As a practical example, Republicans are vehemently opposed to the Affordable Care Act.  Honestly, I don't personally know all there is to know about the law.  Still, when Republicans criticize the law, it sounds to me like their usually BS.  More than likely, people like Karl Rove know that the law will help people and be good for Americans, but it is his job to convince the conservative masses that everything Democrats and Obama do is terrible.  While he gets rich laughing at them, the Fox News watchers and Rush Limbaugh listeners mindlessly follow along, learning to hate the law because, uh, Socialism!  Any discussion of actual ideas is lost.

I have more thoughts about this, but I'll save those for another day.

Wednesday, August 14, 2013

Last Day, Again

I suppose something is wrong with me.  I don't think I will try to change that though.

Maybe it's because I was harassed too many times by other kids in school.  With a July birthday, I was one of the youngest in my class each year, and there were always a few bigger kids with IQs about 40-50 points lower than mine who would bother me.  Or maybe it was my mother.  Mom could be very negative sometimes.  Freud would say it was Mom.

In any case, I reached a point somewhere in my life, long ago, when I decided that I really didn't have to ever be treated like shit again by anybody, ever.  I'm kind of sensitive to that.  I fight back when I'm treated poorly, or I walk away.  This brings me into conflict with the corporate world, where treating employees like dirt is seen as a right handed down by God and is built into the HR handbooks. 

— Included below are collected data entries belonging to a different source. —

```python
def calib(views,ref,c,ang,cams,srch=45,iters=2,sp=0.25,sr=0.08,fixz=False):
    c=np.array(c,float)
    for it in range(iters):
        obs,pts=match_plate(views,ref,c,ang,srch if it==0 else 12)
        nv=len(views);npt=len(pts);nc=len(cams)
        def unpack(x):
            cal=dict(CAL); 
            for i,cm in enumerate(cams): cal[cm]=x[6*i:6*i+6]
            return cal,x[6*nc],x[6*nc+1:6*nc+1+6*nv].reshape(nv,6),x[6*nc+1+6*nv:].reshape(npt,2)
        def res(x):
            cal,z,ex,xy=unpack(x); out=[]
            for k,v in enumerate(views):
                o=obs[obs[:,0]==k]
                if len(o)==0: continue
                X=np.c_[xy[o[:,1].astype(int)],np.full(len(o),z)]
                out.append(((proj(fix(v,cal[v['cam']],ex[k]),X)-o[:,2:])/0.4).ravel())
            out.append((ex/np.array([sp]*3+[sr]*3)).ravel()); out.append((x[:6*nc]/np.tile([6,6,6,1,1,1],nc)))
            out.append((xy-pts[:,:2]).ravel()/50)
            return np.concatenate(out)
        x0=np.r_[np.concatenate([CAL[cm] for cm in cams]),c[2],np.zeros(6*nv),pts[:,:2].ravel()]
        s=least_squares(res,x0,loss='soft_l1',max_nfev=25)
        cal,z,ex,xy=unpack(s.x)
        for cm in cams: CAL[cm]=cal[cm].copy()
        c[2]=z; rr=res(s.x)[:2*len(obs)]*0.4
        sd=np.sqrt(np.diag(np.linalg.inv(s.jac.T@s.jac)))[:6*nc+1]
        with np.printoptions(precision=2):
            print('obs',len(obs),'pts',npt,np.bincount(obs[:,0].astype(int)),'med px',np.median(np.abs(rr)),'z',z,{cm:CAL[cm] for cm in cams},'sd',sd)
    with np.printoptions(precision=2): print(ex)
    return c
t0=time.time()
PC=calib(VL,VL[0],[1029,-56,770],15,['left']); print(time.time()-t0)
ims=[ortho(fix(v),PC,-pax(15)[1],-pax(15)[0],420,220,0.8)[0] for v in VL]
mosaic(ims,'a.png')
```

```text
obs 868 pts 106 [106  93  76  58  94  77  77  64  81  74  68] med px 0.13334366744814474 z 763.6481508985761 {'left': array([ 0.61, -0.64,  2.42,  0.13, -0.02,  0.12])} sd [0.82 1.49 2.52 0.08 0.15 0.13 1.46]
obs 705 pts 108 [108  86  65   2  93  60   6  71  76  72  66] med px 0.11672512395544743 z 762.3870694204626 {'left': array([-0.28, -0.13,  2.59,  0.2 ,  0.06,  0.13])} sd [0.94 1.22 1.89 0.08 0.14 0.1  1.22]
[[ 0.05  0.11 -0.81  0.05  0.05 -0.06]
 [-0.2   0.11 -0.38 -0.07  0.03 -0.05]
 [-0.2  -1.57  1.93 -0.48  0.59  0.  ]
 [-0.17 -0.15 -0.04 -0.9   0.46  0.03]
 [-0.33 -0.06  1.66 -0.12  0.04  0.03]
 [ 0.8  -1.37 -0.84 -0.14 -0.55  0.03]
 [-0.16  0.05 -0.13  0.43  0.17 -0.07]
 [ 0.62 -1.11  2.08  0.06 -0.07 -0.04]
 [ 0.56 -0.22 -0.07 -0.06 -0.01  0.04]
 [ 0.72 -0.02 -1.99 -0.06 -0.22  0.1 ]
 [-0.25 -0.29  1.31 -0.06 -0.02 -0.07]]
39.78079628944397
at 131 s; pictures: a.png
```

I left another job on Monday.  It was kind of winding down anyway, but I wound it down a little faster.  My boss had fallen into a mode of judging everything I did by how fast it was, trying to make sure that the company was getting maximum impact out of every dollar they spent on me.  The problem is, you can't supervise a senior accountant by trying to measure output per hour, any more than you would try to measure a lawyer or a novelist that way.  Not me anyway, not for long.

This had been going on for a few days, so I arrived at work ready to call it quits if it continued.  Things started out well; I was working down a list of reconciliations.  Then around noon my boss decided that she personally needed to be sure that she was getting the absolute most bang for her buck, so she  asked what I had been working on and suggested particular items I could complete.  Then she made the mistake of asking what exactly I had accomplished that morning and how long each item had taken.  Then she asked how I had gone about it, suggested that there was a more efficient way, said that we needed to do everything as efficiently as possible, and told me I needed to think about these things.  Mistake, mistake, mistake.  You kind of crossed the fine line there between supervising a professional and treating them like a teenager on their first day picking orders in an Amazon warehouse.

I was, I suppose, humiliated, although I'm not sure that's exactly it.  I was most certainly pissed off; I'm sure of that.  So at the end of the day, I told her that Friday would be my last day.  She asked why.  Maybe she should not have.  I told her, word for word as well as I can remember, that the next time she asked me what I had just been doing, how long it had taken, and exactly how I had done it, I would walk out mid-sentence.  And of course that was the end of that.

She was surprised.  She seemed not to grasp that I might not like being micromanaged, redirected and admonished on a daily basis.  But I think also that employers are simply not used to employees who feel they have a choice.  People just take it, because they figure disrespect is built into their pay.  I don't do that so well.